Los cómplices del intento de fuga de Messi

El jugador, que ayer anunció su permanencia en el Barça, tiene Una carrera marcada por el éxito a pesar de proceder de una familia humilde y de llevar con discreción el lastre de un hermano delincuente

En la ciudad argentina de Rosario, Leonel Messi (1987) es dios y su hermano Matías (1982), el diablo. Mientras el crack acumula éxitos, trofeos y balones de oro, su hermano mayor tiene antecedentes penales desde que comenzó a frecuentar los bajos fondos de la denominada «Chicago del sur» por la proliferación de bandas de delincuentes. A Matías siempre le ha gustado vivir al límite. Hace años le fotografiaron junto a un grupo de peligrosos narcotraficantes, le detuvieron en varias ocasiones por posesión ilegal de armas y de marihuana y estuvo implicado en incidentes con la Policía. Hasta la casa de la familia se vio inmersa en un tiroteo.
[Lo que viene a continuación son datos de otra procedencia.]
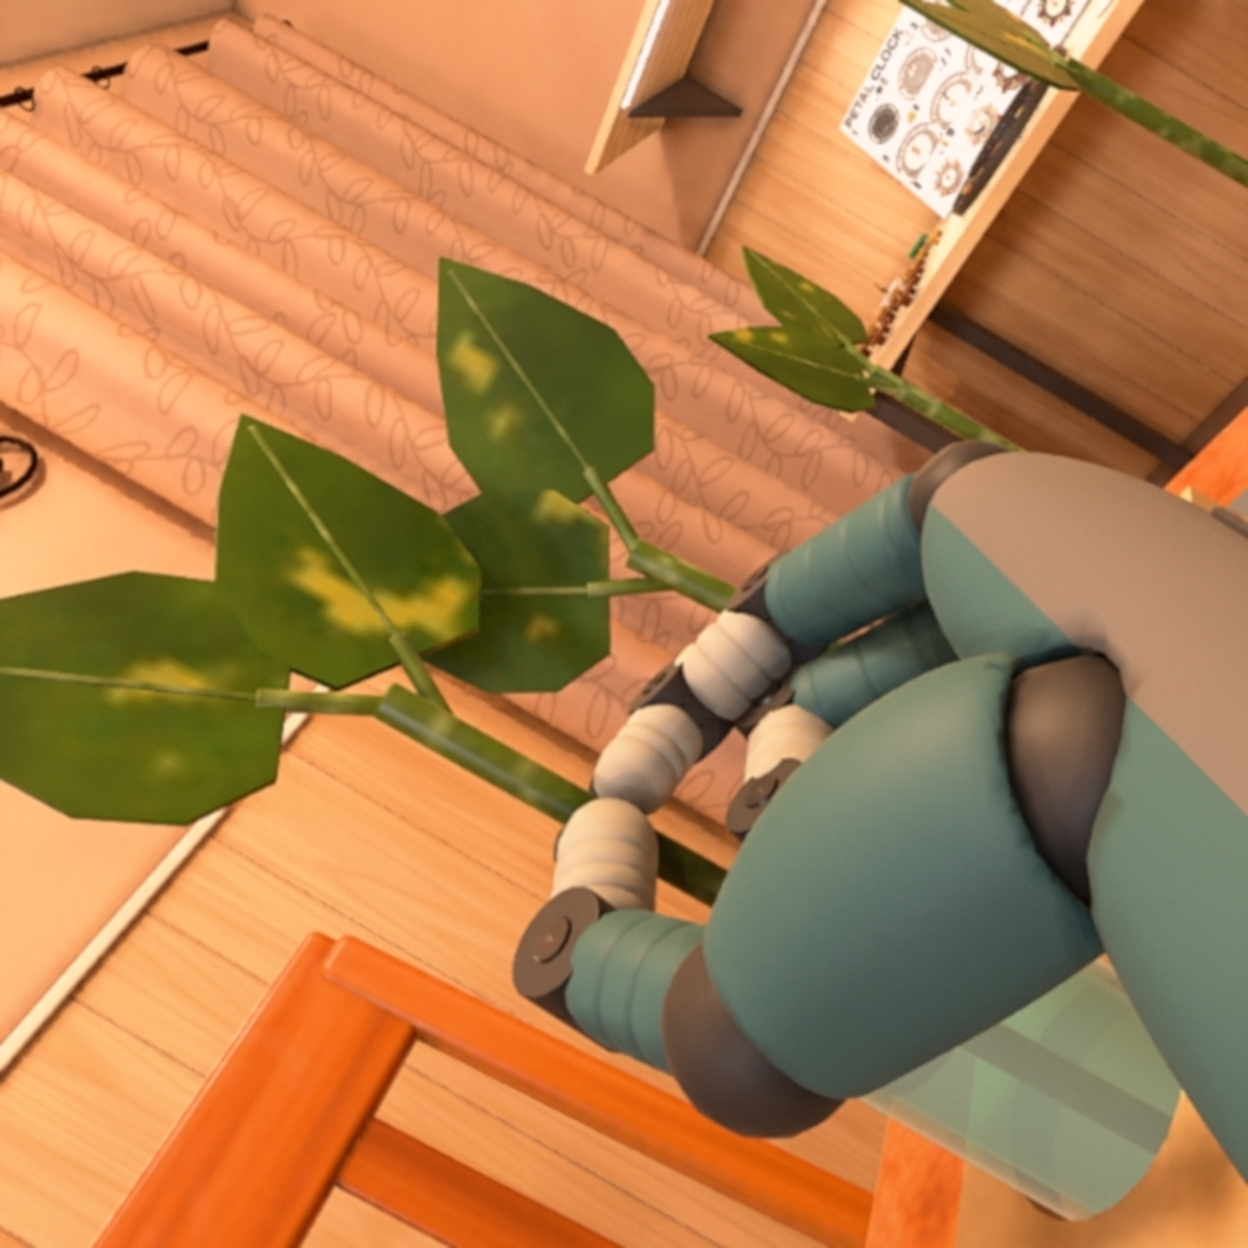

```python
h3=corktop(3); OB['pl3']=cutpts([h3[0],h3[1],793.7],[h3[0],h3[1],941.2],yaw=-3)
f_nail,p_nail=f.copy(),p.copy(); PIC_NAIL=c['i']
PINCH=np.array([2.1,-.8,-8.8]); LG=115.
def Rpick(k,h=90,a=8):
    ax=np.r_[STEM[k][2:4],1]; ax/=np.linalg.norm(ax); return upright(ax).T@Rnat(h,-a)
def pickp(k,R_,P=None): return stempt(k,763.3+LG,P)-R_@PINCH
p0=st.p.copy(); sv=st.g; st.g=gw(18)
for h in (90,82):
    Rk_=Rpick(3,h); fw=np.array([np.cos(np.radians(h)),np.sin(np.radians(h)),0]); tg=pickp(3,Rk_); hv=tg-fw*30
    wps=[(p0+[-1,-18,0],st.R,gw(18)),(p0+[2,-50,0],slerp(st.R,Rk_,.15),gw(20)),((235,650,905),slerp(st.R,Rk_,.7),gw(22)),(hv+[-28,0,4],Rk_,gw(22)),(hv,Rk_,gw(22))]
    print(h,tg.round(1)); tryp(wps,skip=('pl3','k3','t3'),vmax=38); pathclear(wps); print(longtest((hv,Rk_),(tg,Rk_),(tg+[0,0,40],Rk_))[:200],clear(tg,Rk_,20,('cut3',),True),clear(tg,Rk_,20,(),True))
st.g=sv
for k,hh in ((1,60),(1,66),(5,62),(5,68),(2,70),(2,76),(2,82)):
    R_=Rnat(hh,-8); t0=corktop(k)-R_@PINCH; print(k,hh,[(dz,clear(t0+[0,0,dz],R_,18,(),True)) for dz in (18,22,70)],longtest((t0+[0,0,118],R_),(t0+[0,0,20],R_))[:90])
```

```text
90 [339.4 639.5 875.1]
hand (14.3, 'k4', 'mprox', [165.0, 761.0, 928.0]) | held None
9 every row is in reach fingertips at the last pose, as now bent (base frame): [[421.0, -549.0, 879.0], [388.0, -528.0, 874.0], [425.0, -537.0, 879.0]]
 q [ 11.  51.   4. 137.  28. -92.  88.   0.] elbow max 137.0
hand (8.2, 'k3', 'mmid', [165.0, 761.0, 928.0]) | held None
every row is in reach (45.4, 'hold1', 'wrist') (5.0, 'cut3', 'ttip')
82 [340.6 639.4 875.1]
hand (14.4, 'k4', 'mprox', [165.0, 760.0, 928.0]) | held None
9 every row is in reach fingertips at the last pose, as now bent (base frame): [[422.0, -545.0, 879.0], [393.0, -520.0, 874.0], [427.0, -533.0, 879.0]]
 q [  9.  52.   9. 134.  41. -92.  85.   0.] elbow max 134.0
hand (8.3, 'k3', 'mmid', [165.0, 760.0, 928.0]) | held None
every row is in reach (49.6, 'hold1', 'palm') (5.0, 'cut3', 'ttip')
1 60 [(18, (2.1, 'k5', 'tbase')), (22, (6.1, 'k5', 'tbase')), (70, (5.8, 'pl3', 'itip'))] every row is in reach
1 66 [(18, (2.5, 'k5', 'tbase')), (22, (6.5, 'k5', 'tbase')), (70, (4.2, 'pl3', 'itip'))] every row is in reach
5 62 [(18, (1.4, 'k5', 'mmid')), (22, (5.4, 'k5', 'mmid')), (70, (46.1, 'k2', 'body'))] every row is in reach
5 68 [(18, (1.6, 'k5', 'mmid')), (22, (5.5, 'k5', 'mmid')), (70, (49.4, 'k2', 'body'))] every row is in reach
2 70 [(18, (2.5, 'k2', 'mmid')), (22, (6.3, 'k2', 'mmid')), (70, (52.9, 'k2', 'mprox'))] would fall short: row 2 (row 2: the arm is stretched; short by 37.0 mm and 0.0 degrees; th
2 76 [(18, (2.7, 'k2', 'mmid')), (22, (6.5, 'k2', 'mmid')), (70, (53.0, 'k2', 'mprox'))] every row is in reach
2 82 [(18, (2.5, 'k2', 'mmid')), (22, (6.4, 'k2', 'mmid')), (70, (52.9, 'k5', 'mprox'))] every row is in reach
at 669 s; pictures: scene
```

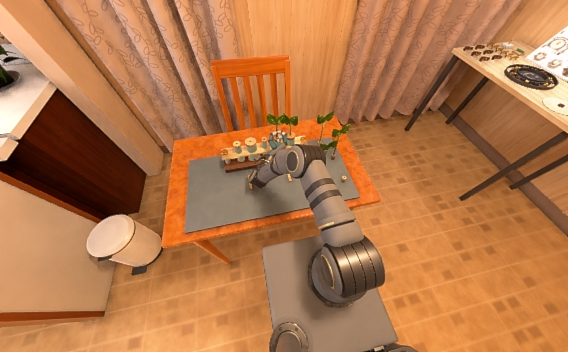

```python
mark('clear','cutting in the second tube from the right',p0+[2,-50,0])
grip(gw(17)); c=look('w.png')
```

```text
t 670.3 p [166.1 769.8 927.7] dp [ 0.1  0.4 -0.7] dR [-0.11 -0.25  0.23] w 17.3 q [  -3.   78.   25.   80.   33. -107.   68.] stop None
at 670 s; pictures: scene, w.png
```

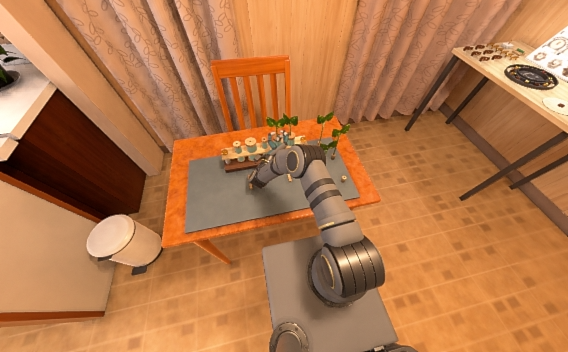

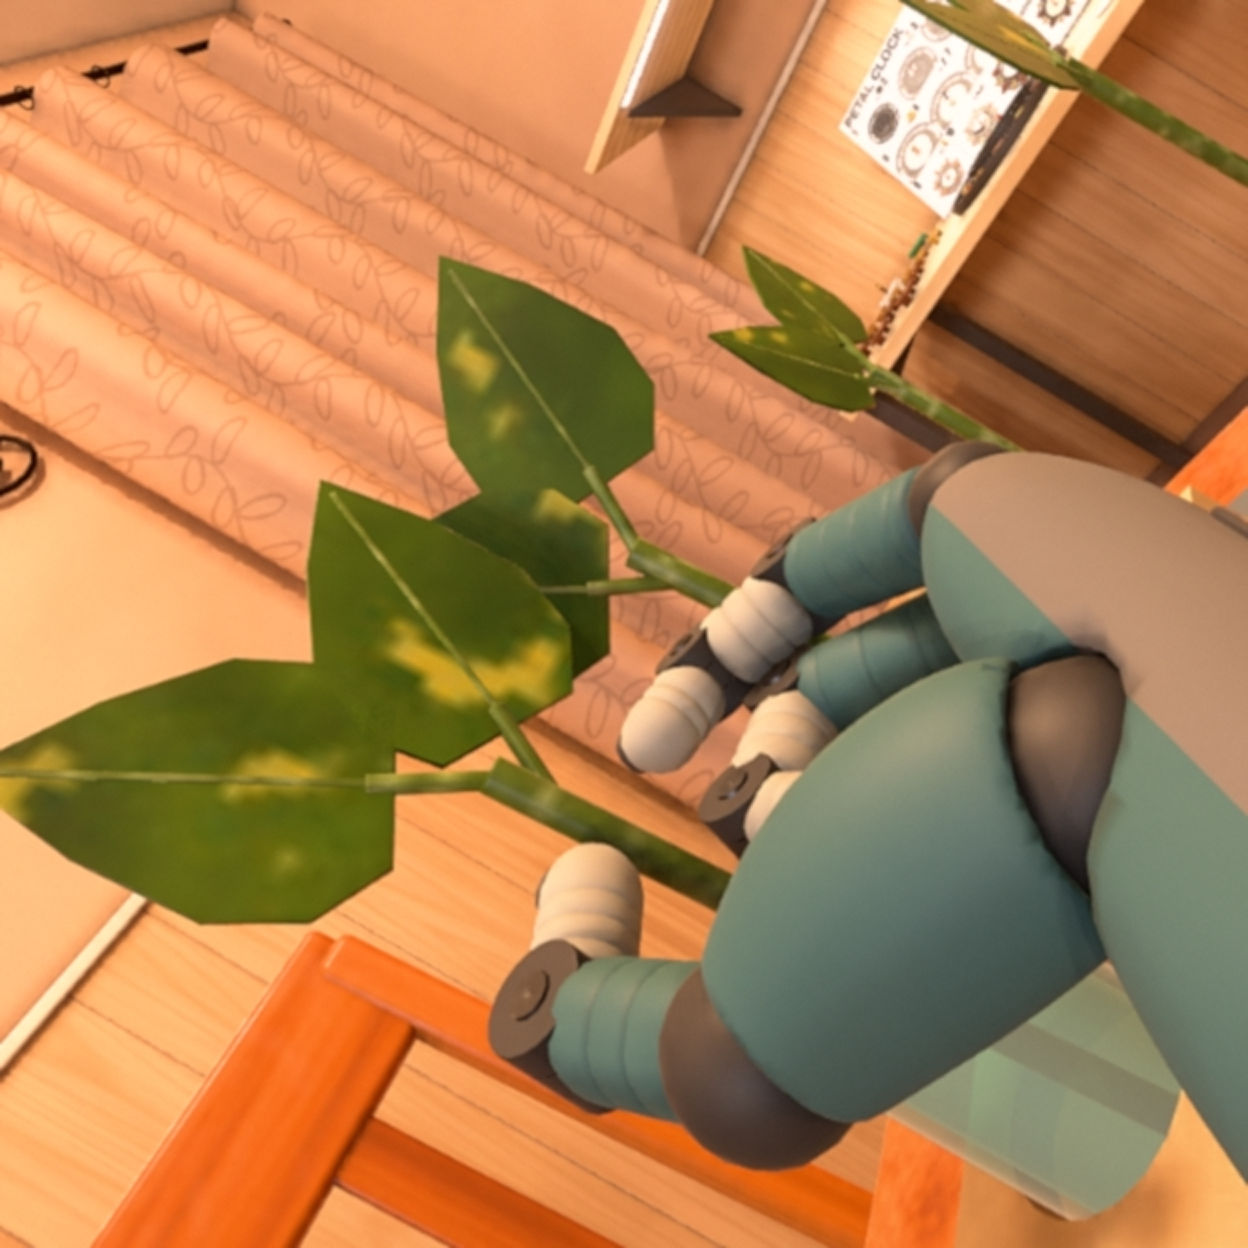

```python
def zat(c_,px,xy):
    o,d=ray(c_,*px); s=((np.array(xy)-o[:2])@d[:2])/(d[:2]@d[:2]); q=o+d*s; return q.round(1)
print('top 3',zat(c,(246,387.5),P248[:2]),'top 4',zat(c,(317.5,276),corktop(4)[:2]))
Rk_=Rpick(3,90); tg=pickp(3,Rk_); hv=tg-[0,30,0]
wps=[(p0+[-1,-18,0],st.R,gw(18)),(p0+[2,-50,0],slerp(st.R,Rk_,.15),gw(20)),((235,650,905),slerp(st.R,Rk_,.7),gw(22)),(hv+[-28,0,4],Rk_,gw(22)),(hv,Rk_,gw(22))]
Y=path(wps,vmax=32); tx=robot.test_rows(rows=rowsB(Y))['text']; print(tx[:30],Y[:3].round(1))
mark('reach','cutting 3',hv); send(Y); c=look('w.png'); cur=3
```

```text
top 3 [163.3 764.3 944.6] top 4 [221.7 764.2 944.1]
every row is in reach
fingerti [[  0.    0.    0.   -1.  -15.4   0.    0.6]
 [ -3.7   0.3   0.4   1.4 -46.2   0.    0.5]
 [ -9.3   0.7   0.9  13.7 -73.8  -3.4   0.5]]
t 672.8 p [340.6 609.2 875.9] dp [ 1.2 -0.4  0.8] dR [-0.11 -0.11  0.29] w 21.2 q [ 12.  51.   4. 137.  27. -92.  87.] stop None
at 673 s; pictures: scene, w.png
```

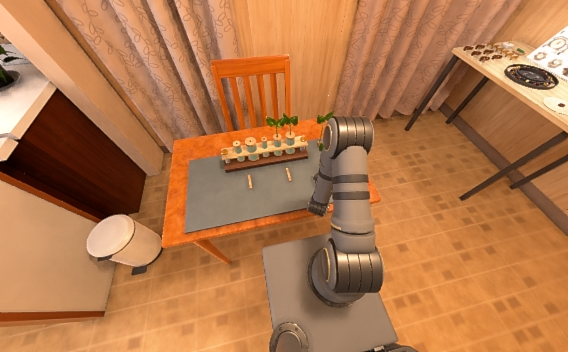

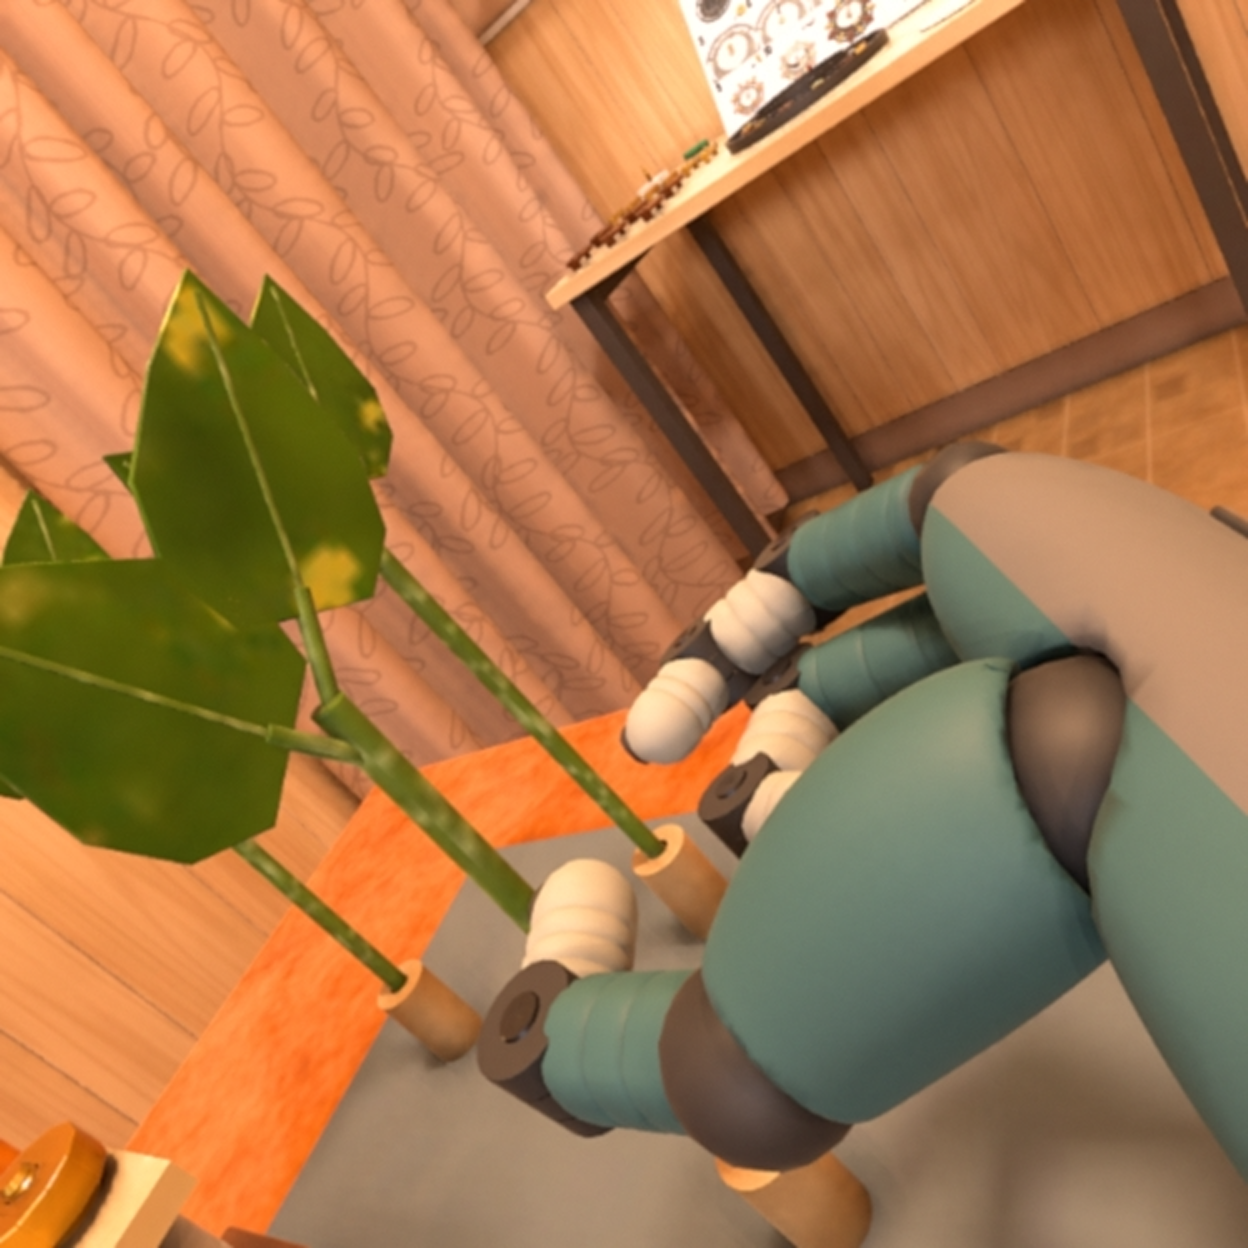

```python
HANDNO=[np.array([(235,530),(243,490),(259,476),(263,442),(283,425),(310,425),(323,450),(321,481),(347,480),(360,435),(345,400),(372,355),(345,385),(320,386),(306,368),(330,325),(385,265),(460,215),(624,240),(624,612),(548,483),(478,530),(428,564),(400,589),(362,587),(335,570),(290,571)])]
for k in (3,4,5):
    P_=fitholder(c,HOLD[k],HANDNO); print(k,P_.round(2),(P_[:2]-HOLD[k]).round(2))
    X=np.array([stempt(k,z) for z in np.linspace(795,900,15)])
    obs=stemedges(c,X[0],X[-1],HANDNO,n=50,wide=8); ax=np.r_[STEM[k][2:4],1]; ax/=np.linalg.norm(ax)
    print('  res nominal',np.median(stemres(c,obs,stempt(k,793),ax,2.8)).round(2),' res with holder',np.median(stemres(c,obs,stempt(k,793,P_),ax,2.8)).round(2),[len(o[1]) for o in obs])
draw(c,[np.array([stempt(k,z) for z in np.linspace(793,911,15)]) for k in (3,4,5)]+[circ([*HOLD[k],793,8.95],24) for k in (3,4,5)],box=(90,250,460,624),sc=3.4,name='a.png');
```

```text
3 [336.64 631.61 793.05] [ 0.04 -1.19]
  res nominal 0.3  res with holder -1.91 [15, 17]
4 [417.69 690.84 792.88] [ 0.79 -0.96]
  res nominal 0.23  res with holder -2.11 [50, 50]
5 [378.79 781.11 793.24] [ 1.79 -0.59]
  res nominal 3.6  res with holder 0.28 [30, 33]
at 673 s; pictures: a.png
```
Leo y su padre, Germán, han tenido que mediar algunas veces para impedir su encarcelamiento, sustituido por trabajos sociales. Las andanzas del «oveja negra» de los Messi no son ningún secreto para los rosarinos, que idolatran a «la pulga» y temen a su díscolo hermano.

Manchado de sangre

Uno de los episodios más oscuros protagonizados por éste último nos remonta años atrás, cuando los agentes del orden acudieron a resolver un luctuoso suceso manchado en sangre, en el que se vio involucrado Matías. Nada que ver con Leo, un ejemplo de buena persona y que representa la discreción absoluta.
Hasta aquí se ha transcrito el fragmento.